Hammond was bothered by all this. He started forward toward the bed. I pushed him back.

“Tell us, Angela.”

“I don’t know anything.”

“Then we’ll wait until the symptoms start. And you’ll have to tell us while you scream from the pain.”

Her pillow was soaked with sweat. “I don’t know, I don’t know.”

“Tell us.”

“I don’t know anything.”

She began to shiver, slightly at first, and then more uncontrollably, until her whole body shook.

“It’s starting, Angela.”

She gritted her teeth. “I don’t care.”

“It will get worse, Angela.”

“No … no … no …”

I produced an ampoule of morphine and set it on the table in front of her.

“Tell us.”

Her shivering got worse, until her whole body was wracked with spasms. The bed shook violently. I would have felt pity if I had not known that she was causing the reaction herself, that I had not injected any nalorphine at all.

“Angela.”

“All right,” she said, gasping. “I did it. I had to.”

“Why?”

“Because of the heat. The heat. The clinic and the heat.”

“You’d been stealing from the surgery?”

“Yes … not much, just a little … but enough …”

“How long?”

“Three years … maybe four …”

“And what happened?”

“Roman robbed the clinic … Roman Jones.”

“When?”

“Last week.”

“And?”

“The heat was on. They were checking everybody …”

“So you had to stop stealing?”

“Yes …”

“What did you do?”

“I tried to buy from Roman.”

“And?”

“He wanted money. A lot.”

“Who suggested the abortion?”

“Roman.”

“To get money?”

“Yes.”

“How much did he want?”

I already knew the answer. She said, “Three hundred dollars.”

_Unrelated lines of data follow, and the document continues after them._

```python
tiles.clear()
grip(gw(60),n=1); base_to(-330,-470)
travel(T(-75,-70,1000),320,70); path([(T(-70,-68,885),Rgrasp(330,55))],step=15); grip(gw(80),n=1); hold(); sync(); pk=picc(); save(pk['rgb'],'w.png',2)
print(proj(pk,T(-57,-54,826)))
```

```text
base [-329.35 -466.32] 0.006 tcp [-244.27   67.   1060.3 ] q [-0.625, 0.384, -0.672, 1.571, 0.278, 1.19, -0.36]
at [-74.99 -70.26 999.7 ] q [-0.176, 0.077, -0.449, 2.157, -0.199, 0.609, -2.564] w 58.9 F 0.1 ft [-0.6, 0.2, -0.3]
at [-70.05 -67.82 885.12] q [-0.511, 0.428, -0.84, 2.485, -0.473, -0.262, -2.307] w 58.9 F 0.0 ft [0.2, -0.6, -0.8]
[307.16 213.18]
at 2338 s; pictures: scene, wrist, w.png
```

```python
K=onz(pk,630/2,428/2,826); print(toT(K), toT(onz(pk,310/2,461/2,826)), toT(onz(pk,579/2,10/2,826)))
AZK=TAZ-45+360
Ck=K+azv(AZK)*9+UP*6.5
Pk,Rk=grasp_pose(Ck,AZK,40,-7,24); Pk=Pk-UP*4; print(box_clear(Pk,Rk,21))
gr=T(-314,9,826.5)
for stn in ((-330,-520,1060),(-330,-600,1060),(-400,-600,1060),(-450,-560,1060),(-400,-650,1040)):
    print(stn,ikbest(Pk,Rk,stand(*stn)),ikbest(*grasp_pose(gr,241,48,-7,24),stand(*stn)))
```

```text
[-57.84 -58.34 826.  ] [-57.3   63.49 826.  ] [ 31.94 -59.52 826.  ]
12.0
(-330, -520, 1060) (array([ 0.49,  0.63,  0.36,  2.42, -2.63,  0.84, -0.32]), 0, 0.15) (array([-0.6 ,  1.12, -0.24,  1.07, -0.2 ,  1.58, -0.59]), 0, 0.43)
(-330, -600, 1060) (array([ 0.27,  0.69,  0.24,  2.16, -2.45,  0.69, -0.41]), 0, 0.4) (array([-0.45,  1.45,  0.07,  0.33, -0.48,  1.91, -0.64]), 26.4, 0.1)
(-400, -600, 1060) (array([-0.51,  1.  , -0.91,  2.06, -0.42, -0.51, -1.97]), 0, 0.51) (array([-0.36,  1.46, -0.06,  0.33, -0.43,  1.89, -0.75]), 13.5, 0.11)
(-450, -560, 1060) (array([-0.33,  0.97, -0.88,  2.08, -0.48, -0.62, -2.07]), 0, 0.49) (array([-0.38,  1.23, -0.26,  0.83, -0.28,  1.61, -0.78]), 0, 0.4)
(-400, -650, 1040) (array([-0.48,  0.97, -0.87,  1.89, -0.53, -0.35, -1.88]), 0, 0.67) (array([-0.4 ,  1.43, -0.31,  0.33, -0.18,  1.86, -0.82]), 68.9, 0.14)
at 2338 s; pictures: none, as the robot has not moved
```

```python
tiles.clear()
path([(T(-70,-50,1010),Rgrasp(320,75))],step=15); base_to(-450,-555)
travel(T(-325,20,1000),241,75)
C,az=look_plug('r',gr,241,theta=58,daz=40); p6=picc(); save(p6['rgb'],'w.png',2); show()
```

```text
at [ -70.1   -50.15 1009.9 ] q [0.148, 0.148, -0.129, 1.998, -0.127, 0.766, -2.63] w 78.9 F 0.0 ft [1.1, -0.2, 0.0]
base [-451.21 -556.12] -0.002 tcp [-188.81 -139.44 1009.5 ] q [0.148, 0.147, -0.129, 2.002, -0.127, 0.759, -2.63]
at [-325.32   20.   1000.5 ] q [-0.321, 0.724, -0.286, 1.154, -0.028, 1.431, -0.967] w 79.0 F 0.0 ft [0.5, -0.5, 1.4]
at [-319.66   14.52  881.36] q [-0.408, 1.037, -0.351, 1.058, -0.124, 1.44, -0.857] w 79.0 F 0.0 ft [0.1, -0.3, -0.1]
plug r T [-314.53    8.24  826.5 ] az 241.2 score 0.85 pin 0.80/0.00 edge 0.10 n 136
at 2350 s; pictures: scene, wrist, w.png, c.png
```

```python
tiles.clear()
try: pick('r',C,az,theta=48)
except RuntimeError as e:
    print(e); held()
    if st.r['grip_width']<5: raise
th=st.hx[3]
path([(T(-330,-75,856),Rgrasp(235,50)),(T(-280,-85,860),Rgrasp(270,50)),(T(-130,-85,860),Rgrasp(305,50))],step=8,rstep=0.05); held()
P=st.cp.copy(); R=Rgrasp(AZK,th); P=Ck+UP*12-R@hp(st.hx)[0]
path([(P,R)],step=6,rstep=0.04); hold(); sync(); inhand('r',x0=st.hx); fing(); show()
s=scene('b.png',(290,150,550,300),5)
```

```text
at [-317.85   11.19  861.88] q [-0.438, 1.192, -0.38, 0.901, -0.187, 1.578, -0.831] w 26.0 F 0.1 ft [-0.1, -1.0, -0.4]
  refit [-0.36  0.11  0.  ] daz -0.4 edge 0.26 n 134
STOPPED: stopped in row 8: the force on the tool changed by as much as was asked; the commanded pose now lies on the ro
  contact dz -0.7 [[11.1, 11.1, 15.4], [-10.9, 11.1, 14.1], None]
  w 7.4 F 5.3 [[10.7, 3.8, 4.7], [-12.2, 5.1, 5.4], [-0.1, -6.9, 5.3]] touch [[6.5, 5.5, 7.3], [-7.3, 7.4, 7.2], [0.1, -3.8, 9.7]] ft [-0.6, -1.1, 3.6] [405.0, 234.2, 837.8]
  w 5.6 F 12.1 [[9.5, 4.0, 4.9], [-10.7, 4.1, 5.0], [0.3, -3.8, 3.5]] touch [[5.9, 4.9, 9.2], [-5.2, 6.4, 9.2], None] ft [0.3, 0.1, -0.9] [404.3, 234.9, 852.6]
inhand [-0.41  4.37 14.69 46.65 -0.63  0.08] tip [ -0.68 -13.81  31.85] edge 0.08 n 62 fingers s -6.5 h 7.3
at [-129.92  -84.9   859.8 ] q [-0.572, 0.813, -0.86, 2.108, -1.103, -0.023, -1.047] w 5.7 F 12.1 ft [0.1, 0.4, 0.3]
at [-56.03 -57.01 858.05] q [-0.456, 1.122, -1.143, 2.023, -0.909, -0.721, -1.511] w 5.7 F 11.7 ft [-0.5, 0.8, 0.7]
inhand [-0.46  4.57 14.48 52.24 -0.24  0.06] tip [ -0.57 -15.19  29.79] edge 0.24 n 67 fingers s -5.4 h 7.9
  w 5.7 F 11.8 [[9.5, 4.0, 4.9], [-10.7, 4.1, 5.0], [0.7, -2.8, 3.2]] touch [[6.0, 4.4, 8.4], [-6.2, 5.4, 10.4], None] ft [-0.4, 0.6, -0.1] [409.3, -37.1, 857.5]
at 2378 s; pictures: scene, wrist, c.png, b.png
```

“So you did the abortion?”

“Yes … yes … yes …”

“And who acted as anesthetist?”

“Roman. It was easy. Thiopental.”

“And Karen died?”

“She was all right when she left … We did it on my bed … the whole thing … It was all right, everything … on my bed …”

“But later she died.”

“Yes … Oh God, give me some stuff …”

“We will,” I said.

I filled a syringe with more water, squeezed out the air until a fine stream shot into the air, and injected it intravenously. Immediately she calmed. Her breathing became slower, more relaxed.